Krauthammer: Did he even try?

From the beginning, the call to arms was highly uncertain. On Dec. 1, 2009, commander in chief Barack Obama orders 30,000 more Americans into battle in Afghanistan. But in the very next sentence, he announces that an American withdrawal will begin after 18 months.

Astonishing. A surge of troops -- overall, Obama has tripled our Afghan force -- with a declaration not of war but of ambivalence. Nine months later, Marine Corps Commandant James Conway admitted that this decision was "probably giving our enemy sustenance." This wasn't conjecture, he insisted, but the stuff of intercepted communications testifying to the enemies' relief that they simply had to wait out the Americans.
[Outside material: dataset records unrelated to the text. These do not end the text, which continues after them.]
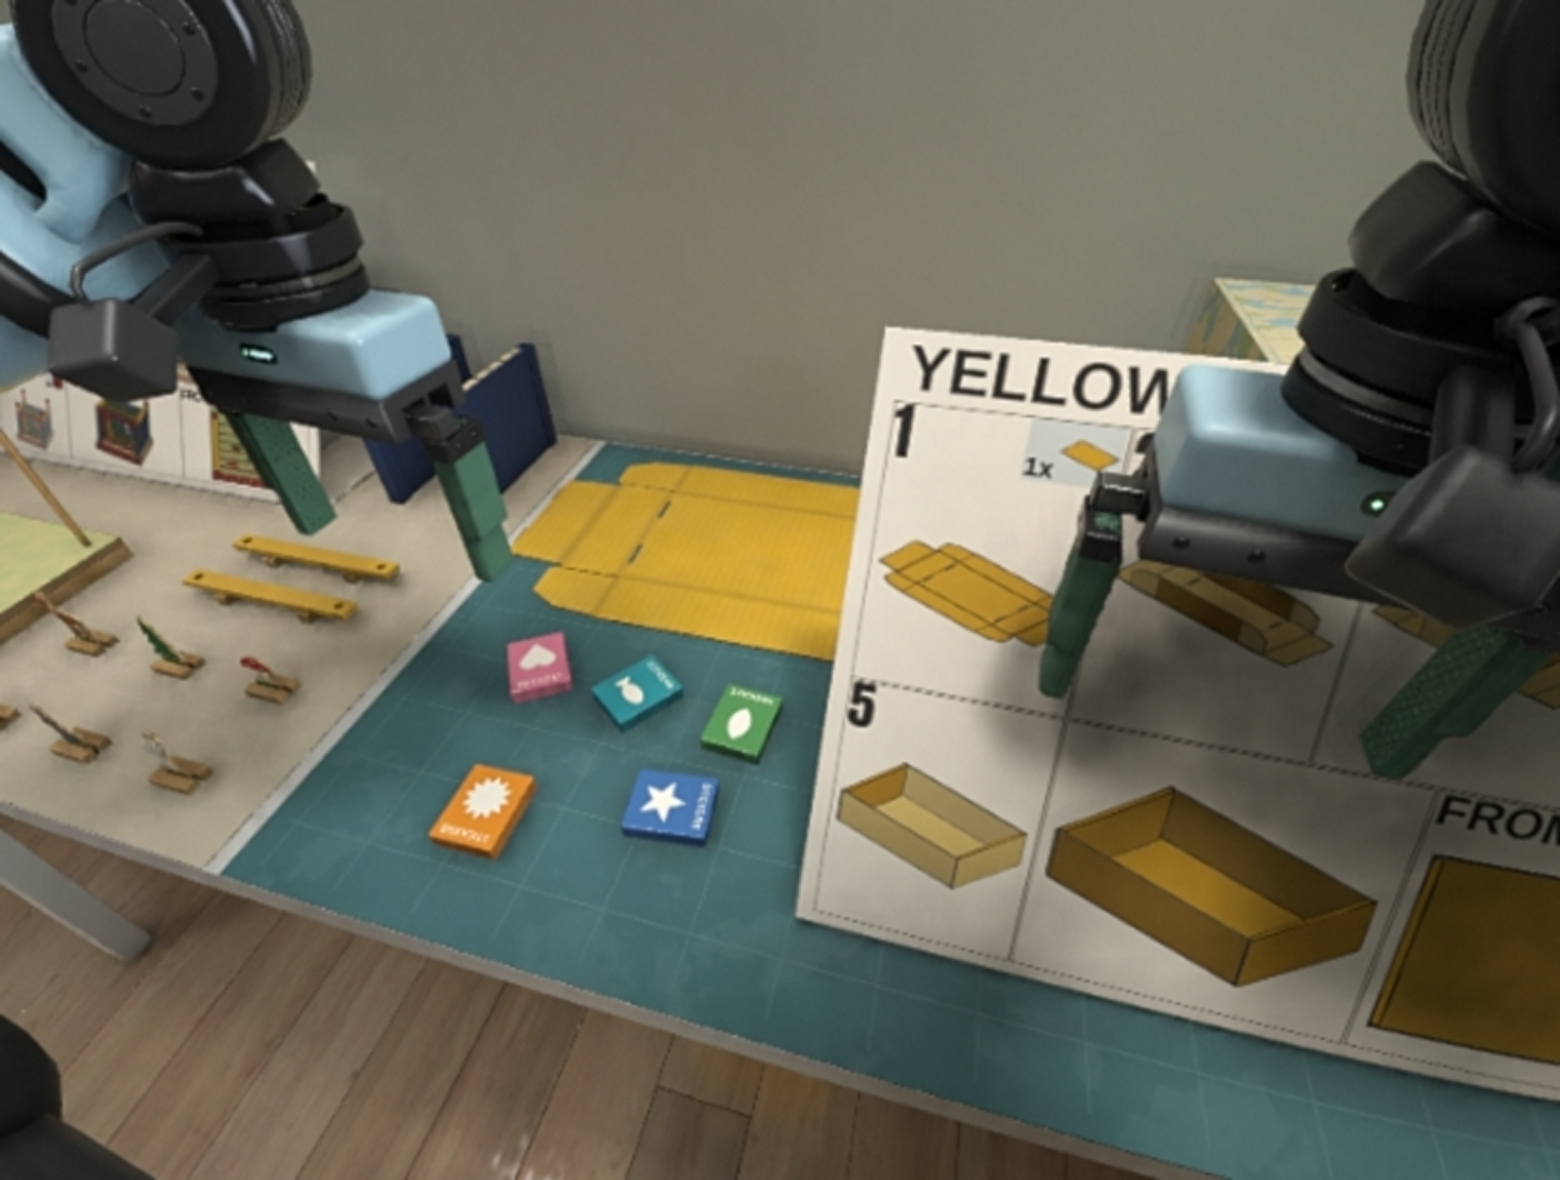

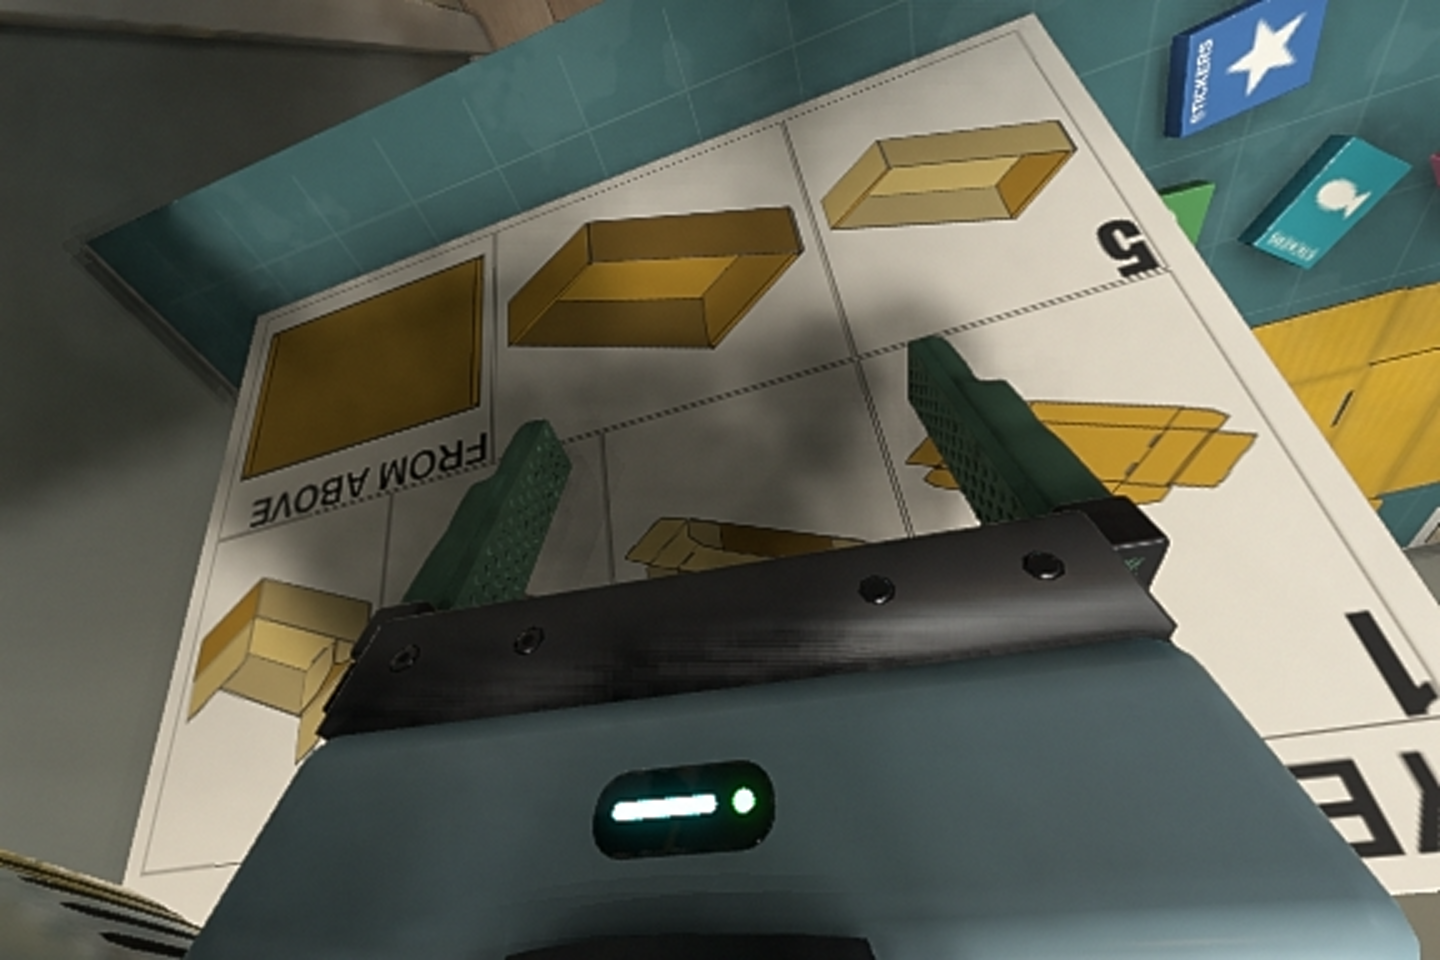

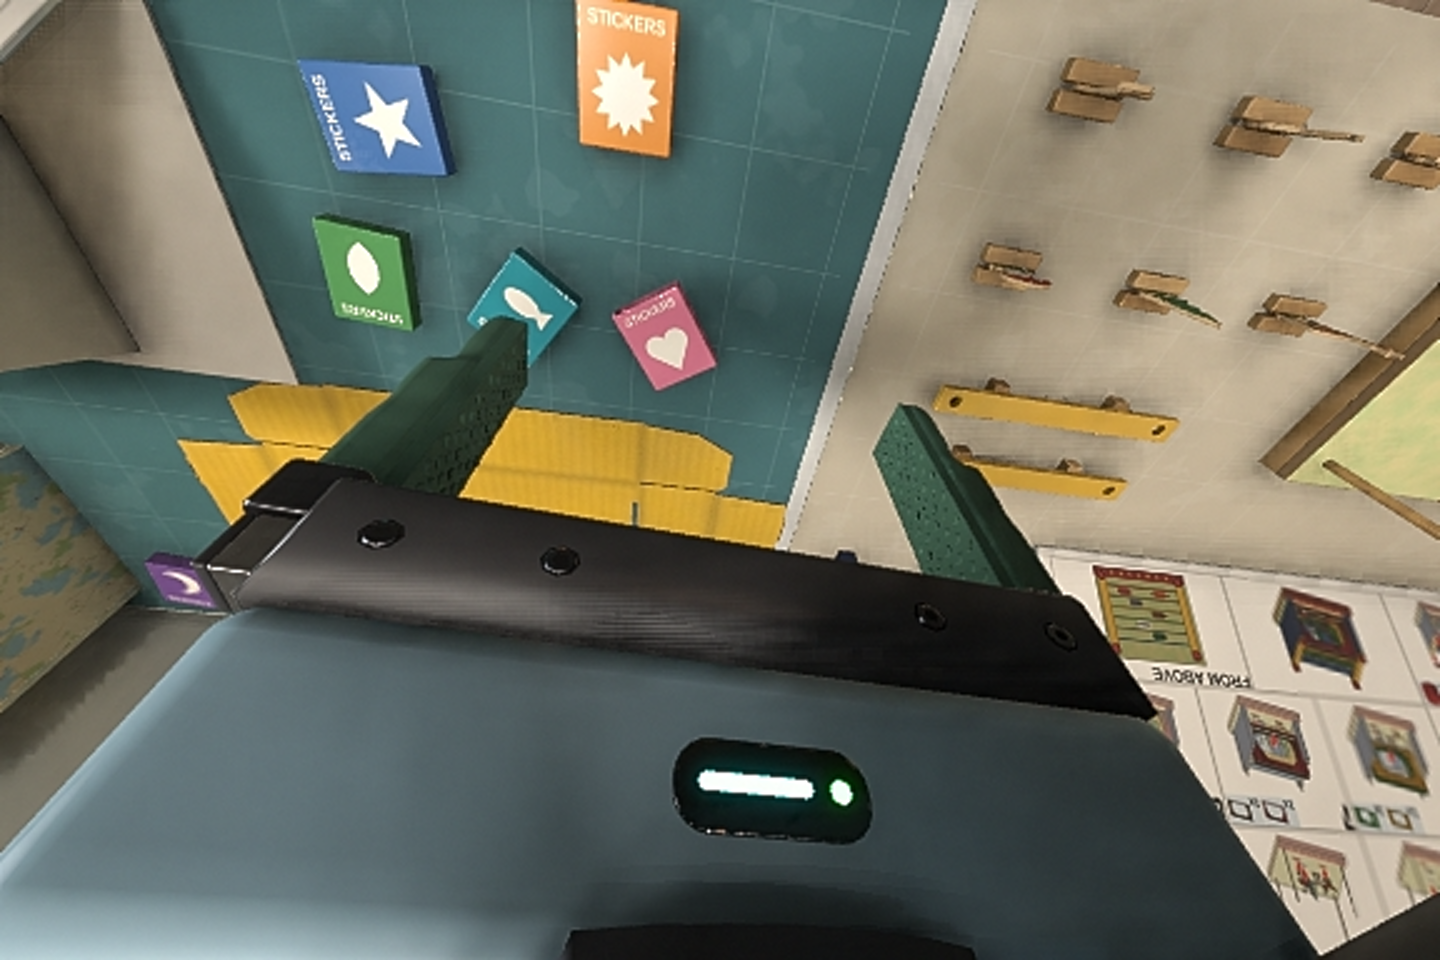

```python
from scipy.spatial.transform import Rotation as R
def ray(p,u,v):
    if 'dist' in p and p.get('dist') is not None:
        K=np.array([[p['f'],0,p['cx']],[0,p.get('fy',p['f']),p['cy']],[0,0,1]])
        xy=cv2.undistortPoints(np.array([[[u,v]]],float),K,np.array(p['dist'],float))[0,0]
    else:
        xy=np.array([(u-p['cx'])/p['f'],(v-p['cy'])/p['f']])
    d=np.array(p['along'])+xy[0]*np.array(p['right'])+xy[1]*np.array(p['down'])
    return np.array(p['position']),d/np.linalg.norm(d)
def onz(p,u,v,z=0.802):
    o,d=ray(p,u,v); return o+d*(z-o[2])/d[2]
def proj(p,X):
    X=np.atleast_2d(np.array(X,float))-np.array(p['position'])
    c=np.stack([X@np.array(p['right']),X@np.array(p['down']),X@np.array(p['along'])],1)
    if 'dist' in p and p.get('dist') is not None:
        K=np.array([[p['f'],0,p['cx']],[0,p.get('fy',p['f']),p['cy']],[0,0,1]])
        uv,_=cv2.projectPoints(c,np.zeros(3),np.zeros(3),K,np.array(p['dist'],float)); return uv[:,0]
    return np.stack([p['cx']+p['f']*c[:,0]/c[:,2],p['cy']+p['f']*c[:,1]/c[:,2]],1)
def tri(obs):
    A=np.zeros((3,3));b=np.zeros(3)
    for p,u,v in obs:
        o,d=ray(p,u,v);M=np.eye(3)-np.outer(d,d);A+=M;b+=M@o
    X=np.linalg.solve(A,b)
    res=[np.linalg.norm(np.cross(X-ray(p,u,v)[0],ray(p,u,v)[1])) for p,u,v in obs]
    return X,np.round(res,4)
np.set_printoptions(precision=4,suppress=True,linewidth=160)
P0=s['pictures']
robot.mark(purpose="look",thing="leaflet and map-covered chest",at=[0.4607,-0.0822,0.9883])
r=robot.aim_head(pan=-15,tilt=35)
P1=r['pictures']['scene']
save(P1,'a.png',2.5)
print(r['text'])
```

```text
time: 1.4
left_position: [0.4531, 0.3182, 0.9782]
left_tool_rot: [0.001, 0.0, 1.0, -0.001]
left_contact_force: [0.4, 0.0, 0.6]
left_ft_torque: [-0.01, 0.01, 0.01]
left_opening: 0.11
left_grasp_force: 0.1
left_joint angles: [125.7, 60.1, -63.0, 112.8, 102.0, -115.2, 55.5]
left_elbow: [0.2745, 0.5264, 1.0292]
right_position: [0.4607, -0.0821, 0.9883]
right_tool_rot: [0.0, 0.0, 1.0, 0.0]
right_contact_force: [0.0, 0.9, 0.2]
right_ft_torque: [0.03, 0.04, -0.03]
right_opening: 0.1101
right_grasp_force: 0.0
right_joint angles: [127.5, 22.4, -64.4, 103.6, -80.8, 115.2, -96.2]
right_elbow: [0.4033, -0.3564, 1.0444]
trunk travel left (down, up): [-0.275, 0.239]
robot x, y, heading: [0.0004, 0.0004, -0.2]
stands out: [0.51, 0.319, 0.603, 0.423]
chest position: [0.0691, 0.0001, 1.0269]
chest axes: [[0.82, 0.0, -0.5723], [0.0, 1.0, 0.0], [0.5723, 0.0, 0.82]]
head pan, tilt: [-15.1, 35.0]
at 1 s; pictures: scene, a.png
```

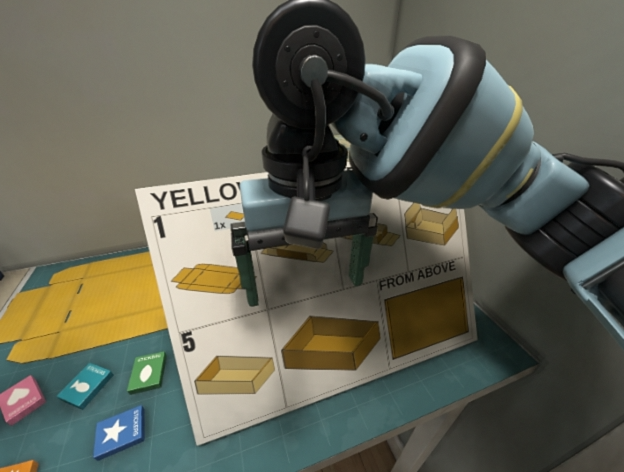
What kind of commander in chief sends tens of thousands of troops to war announcing in advance a fixed date for beginning their withdrawal? One who doesn't have his heart in it. One who doesn't really want to win but is making some kind of political gesture. One who thinks he has to be seen as trying but is preparing the ground -- meaning, the political cover -- for failure.

Until now, the above was just inference from the president's public rhetoric. No longer. Now we have the private quotes. Bob Woodward's new book, drawing on classified memos and interviews with scores of national security officials, has Obama telling his advisers: "I want an exit strategy." He tells the country publicly that Afghanistan is a "vital national interest," but he tells his generals that he will not do the kind of patient institution-building that is the very essence of the counterinsurgency strategy that Gens. Stanley McChrystal and David Petraeus crafted and that he -- Obama -- adopted.

Moreover, he must find an exit because "I can't lose the whole Democratic Party." This admission is the most crushing of all. (Continues here)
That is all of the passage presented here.